It doesn’t get any cheaper

Money speaks all languages. It says 'goodbye' to me in all of them. It’s an awkward time for games-publishers as the industry and market performs a very slow and protracted migration from physical retail sales to digital distribution.

You might think that with an increasing percentage of copies of games titles being sold via digital distribution channels that the publishers’ costs would be falling. Well, it isn’t getting any cheaper for them.

For physical retail-sales games-publishers require staff to handle manuals, deal with distributors, woo and schmooze with the big retail chains, design and proof materials for boxes and for in-store advertising, deal with printers and disk-duplicators and more.

And those costs don’t go away whether the publisher is making 100% of its sales through physical retail, or just 1%. In fact, the costs are likely to rise for the publisher as they lose the economies of scale for shorter manufacturing runs.

As long as the publisher is making at least one copy for sale on a store shelf somewhere, there are costs that aren’t going to go away.

Therefore, it is to the publishers’ disadvantage for the transition from store-retail to digital distribution to take any longer than it has to. Unfortunately, the infrastructure for digital distribution channels still aren’t up-to-speed (literally and metaphorically), and the costs of going entirely digital – for a big publisher – still outweigh the costs of supporting physical retail.
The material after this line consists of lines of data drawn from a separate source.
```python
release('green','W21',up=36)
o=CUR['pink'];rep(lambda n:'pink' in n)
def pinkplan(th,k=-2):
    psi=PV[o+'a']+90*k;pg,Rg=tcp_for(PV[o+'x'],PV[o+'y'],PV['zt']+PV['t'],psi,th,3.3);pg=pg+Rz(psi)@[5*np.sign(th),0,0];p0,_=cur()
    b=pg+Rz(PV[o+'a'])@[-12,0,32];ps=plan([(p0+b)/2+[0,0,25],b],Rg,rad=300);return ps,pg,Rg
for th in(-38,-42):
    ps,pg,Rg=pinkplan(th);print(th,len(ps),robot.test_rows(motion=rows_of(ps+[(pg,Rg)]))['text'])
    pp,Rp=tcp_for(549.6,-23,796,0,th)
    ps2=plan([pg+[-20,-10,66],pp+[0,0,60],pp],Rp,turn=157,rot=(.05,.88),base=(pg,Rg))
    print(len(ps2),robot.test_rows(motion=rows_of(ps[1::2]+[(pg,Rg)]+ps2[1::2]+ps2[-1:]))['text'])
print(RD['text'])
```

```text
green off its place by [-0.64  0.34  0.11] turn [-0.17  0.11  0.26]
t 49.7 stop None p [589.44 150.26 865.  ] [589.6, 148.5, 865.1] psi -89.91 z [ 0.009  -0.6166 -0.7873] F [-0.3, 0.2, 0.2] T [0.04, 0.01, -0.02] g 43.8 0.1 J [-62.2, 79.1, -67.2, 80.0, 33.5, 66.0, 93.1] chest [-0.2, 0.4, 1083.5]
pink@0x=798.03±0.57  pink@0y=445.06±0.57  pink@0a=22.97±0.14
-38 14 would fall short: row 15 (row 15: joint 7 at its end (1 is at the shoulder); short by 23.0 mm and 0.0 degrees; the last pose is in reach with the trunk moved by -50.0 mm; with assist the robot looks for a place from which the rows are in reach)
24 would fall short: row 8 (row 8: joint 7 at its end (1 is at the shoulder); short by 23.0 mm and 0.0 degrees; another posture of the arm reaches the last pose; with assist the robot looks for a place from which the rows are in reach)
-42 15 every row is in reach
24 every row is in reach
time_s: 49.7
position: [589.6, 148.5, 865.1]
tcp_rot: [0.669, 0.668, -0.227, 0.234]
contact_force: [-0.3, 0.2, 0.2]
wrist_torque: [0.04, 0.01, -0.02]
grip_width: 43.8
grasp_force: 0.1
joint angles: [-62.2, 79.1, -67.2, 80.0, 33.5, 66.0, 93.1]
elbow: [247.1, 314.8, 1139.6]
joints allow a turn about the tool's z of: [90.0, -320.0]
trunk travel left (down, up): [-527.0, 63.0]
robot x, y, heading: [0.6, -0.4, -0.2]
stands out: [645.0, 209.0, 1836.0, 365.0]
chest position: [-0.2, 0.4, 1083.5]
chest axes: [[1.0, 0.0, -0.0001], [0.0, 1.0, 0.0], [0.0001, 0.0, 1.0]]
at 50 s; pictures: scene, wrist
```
For now, anyway.

It’s an annoying transition phase where nobody is really doing as well out of things as they could.

2 thoughts on “It doesn’t get any cheaper”

  1. A year ago buying PC games via Steam and Direct2Drive, and some select full 360 releases via Games on Demand, felt like a rapidly approaching reality of the only way I’d be buying games.

    In a year’s time though my bandwidth suddenly has a monthly cap where it hasn’t for the past ten years. My last digital download purchase from GameStop required a 4 dollar “download insurance”. Direct2Drive has a similar “download protection” which like “download insurance” guarantees I’ll be able to download more than once for some time.

    It seems like digital distributors and telecoms aren’t going to let us get by without crappy new policies every now and then going forward.

  2. You can thank Netflix streaming for that one, Ezra. It was a good idea to offer streaming video content, but it turned out to be just another revenue opportunity for data carriers. The days of unmetered Internet are numbered, again.